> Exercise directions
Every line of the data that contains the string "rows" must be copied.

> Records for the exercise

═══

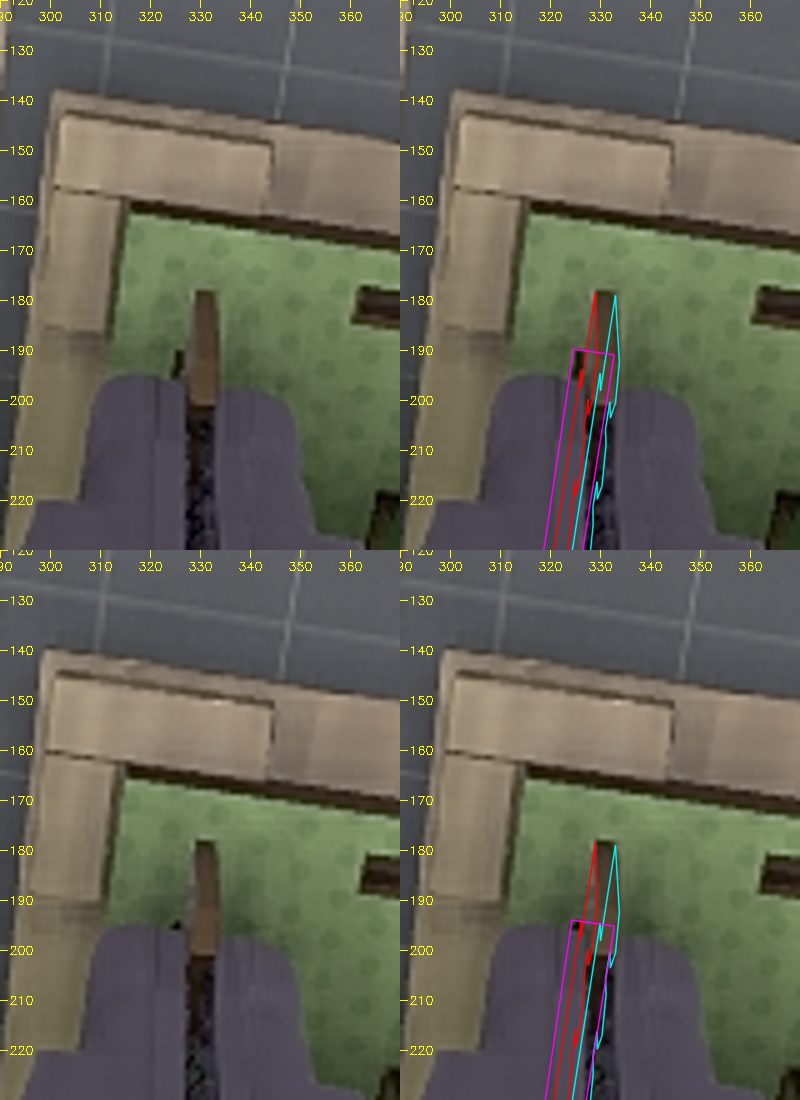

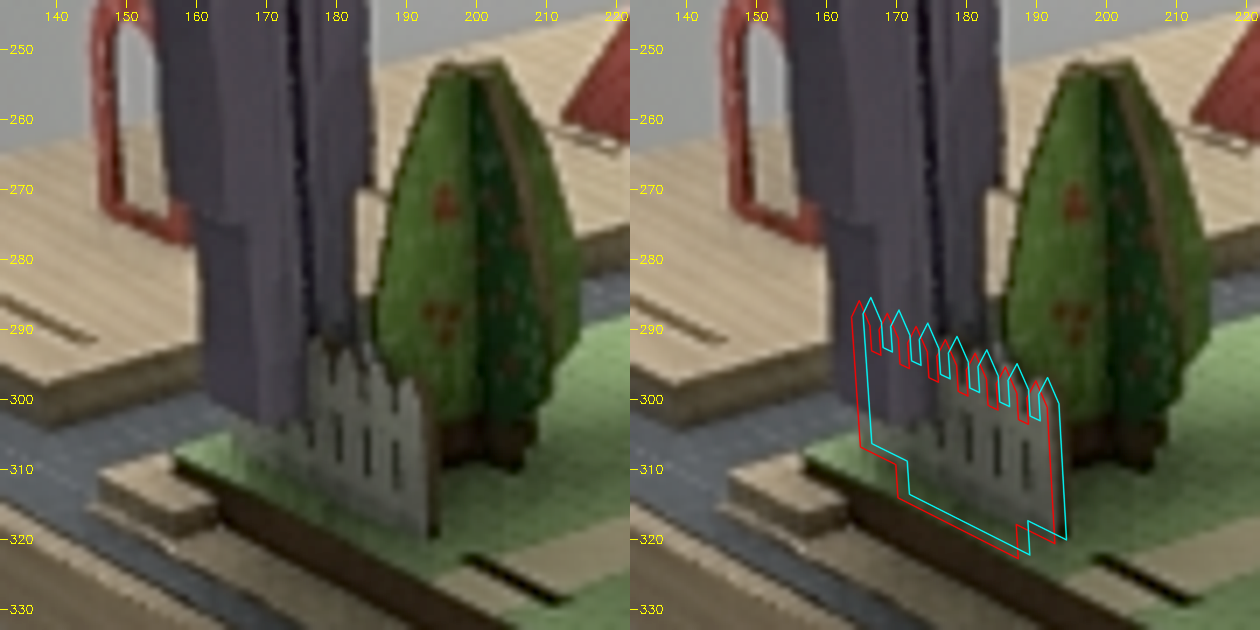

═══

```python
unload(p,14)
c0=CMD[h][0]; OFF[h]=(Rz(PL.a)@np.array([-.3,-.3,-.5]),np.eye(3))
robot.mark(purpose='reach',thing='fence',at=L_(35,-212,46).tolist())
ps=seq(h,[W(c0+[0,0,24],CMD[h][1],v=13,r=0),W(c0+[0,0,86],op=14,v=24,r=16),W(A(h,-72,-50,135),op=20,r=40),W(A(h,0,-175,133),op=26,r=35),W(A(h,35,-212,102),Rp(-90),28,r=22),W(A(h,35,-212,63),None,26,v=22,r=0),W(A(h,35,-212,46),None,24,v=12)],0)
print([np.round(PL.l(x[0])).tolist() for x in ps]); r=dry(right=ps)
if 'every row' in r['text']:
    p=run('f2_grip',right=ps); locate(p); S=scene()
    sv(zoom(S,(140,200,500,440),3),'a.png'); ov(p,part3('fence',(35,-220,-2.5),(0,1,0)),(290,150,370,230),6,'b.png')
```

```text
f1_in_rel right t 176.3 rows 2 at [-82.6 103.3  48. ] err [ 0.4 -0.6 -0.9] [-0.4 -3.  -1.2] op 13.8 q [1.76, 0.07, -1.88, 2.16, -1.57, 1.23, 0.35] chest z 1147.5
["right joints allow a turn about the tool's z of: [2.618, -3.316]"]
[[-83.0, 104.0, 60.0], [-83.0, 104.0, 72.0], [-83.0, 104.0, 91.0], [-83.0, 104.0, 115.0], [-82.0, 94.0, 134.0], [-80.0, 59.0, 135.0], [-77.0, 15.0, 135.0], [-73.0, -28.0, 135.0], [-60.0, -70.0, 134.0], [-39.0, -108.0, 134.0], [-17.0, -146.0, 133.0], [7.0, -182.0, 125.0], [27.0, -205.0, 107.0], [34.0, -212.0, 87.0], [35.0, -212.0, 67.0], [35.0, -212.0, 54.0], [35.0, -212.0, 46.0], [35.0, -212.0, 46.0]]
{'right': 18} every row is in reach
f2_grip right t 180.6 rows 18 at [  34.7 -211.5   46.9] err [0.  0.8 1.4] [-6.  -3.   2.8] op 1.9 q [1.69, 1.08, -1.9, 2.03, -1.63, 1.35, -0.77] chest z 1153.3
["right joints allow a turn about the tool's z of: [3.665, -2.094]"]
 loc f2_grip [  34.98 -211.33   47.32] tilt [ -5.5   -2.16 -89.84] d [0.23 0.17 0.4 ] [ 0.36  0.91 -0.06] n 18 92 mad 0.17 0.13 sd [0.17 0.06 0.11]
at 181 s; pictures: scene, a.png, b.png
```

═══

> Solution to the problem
f1_in_rel right t 176.3 rows 2 at [-82.6 103.3  48. ] err [ 0.4 -0.6 -0.9] [-0.4 -3.  -1.2] op 13.8 q [1.76, 0.07, -1.88, 2.16, -1.57, 1.23, 0.35] chest z 1147.5
f2_grip right t 180.6 rows 18 at [  34.7 -211.5   46.9] err [0.  0.8 1.4] [-6.  -3.   2.8] op 1.9 q [1.69, 1.08, -1.9, 2.03, -1.63, 1.35, -0.77] chest z 1153.3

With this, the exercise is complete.